青年在血池之中撒娇,不停求道。

        蛊真人活了一把年龄,定然不会同意他这个过分请求。

        “大势力的子孙,就是任性!”这个少爷,完全就是个纨绔公子,如此折腾蛊真人,谁能招架得住。

        少年变着法子道:“爷爷,他们将我的护丹蛊给夺走了,那可是你给子昂,保护金丹的无上蛊虫!”

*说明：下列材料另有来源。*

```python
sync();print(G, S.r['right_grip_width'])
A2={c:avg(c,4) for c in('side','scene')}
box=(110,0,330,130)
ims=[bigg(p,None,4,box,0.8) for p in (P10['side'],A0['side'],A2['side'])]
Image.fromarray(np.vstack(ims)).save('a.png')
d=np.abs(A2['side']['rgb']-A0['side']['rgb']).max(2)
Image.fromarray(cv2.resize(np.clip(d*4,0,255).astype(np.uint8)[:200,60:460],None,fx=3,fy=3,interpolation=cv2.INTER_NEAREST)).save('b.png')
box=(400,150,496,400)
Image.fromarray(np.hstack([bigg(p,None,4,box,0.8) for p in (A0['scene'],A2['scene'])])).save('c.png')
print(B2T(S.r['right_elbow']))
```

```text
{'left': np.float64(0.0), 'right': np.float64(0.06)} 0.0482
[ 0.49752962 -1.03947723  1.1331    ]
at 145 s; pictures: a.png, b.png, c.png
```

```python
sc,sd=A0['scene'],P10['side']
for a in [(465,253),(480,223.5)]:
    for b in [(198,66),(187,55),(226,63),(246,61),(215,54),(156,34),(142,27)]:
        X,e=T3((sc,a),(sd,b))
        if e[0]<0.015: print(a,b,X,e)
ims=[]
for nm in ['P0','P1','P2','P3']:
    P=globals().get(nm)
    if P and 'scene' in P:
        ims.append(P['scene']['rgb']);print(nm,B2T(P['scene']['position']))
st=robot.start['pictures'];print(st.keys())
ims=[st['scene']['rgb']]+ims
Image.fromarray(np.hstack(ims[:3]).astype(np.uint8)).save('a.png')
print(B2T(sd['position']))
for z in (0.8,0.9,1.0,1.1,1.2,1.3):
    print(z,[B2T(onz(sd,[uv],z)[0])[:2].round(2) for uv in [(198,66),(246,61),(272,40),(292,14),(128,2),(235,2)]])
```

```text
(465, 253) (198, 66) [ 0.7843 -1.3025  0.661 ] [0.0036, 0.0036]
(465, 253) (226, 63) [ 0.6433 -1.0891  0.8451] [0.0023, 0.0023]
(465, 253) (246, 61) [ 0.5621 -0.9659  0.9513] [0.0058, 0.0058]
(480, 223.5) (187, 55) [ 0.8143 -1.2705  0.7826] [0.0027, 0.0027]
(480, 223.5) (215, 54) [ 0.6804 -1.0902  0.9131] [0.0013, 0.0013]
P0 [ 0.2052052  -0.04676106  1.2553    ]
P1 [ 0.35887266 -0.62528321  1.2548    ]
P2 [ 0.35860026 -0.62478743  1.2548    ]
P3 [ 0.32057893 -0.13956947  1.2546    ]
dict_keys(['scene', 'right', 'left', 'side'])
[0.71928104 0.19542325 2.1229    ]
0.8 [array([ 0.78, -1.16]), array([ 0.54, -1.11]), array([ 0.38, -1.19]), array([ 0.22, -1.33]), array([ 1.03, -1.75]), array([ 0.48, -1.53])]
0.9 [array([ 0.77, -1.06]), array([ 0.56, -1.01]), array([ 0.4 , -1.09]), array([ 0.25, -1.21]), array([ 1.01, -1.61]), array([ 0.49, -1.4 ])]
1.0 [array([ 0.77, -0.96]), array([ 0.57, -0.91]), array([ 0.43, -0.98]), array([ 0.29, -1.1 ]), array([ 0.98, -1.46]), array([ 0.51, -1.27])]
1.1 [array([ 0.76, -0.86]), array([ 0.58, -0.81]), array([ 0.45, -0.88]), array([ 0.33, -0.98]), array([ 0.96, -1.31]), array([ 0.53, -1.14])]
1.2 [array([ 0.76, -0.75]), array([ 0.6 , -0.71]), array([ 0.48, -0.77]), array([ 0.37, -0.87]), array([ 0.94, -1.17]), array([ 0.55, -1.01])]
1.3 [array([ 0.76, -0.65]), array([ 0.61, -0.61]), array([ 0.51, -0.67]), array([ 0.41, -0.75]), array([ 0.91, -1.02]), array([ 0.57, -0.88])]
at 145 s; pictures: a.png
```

        蛊真人拿他没办法:“败家子,护丹蛊需要多少金丹,才能温养出来,你!算了,一只护丹蛊,能捡回一条命,你也算是赚了,老实养伤,一个月,哪里都去不得!”

        “他们说我蛊王谷每种,说是废物,我才跟他们拌嘴的!”

        “说我蛊王谷没人,都是孬种!”

        直到蛊真人离开,那叫子昂的少爷,还喋喋不休,想着法要激起蛊真人的怒气。

        蛊真人岂不知道是他的手段。

        离开阵法,蛊真人带着苏方在大厅坐下,方才叹息:“我这个孙子命苦,与他姐姐刚出生,父母就双双离世,那次也是遇到有人进谷夺蛊,老夫也不在谷中,令他们双双殒命,从小我就惯着两个孩子,想不到长大成人,反而太过骄纵,一个个不知天高地厚!”

        “晚辈从小也失去双亲,多少能明白他的想法,好在不久前又与父亲团聚,心中也才真正看开,他们会明白的!”苏方发自肺腑的安慰一声。